According to the latest government dataCollege enrollment in the fiscal year ending March 2022 is 43.3 million.
“In the last year, due to pressures on hiring and profitability, companies have not invested in entry-level talent and have tended to look for easy-to-use talent,” Garissa told CNBC.
“I don’t think entry-level hiring is where it was two or three years ago,” he added. He explained that companies won’t “invest in growth … as long as the macro picture remains a little calm.”
Foundit data shows that employment in the Internet industry fell by 3%, employment in the financial technology industry decreased by 10%, and employment in the education industry decreased by 8%.
The recruitment firm said this showed that despite an increase in startups and other companies, funding, regulatory challenges and skills mismatches remain obstacles that need to be overcome.
Manufacturing job opportunities increase
The survey showed that across India, manufacturing employment saw the largest increase at 31%, mainly due to higher investment inflows in the automotive, chemical, pharmaceutical and food processing industries.
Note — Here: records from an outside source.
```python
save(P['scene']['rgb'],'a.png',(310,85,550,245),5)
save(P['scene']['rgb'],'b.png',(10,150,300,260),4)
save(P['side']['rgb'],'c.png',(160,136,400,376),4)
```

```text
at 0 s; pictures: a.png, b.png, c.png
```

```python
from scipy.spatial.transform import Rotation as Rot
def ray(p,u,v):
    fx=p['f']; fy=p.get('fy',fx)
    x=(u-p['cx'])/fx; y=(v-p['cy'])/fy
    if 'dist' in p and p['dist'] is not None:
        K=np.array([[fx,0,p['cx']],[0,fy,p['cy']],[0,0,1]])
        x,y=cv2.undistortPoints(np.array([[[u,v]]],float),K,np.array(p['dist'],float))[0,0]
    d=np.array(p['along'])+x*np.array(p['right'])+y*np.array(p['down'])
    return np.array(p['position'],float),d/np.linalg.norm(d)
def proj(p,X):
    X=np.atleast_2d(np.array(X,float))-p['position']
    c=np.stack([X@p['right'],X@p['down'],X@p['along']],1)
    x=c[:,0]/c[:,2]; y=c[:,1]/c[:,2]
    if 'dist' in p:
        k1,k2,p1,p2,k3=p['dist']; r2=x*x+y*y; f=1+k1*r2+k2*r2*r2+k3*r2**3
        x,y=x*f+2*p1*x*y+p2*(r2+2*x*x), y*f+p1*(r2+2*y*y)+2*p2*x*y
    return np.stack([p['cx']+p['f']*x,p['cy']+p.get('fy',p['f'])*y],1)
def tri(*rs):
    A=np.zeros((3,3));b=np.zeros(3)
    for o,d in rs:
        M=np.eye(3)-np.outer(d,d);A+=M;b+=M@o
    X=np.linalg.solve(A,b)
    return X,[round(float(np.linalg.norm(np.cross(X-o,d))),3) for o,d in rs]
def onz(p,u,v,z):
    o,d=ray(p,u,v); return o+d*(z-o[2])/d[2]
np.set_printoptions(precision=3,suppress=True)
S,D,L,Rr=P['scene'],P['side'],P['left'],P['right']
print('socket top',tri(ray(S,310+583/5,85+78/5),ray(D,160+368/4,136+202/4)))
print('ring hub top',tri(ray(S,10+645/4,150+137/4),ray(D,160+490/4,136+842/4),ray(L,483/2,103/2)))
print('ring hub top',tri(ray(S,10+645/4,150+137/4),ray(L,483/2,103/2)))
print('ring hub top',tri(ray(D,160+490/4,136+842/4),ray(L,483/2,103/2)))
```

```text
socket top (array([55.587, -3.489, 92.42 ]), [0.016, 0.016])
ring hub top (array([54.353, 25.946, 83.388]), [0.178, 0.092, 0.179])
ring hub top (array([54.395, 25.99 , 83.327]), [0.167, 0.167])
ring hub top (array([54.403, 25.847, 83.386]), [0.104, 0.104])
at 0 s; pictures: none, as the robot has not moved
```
“There is a lot of activity and production in the manufacturing and production space, whether it’s automotive, electronics or consumer goods, and more and more global companies are adopting the China plus one strategy,” said Foundit’s Garisa.
The Biden administration is encouraging U.S. companies to shift electronics and technology manufacturing operations away from China to friendlier countries in the Asia-Pacific region such as India.
“Before, every company would blindly go to China for manufacturing, but in the post-pandemic world… India usually happens to be one of the strategic advantages for most organizations,” Garissa said.
Foundit data also showed that employment in the information technology industry, which includes hardware and software, grew by 9% due to increased investment to overcome the country’s IT talent shortage.
“Regardless of the industry, there is definitely a layer of technology in manufacturing that is driving all of this innovation,” Garissa noted.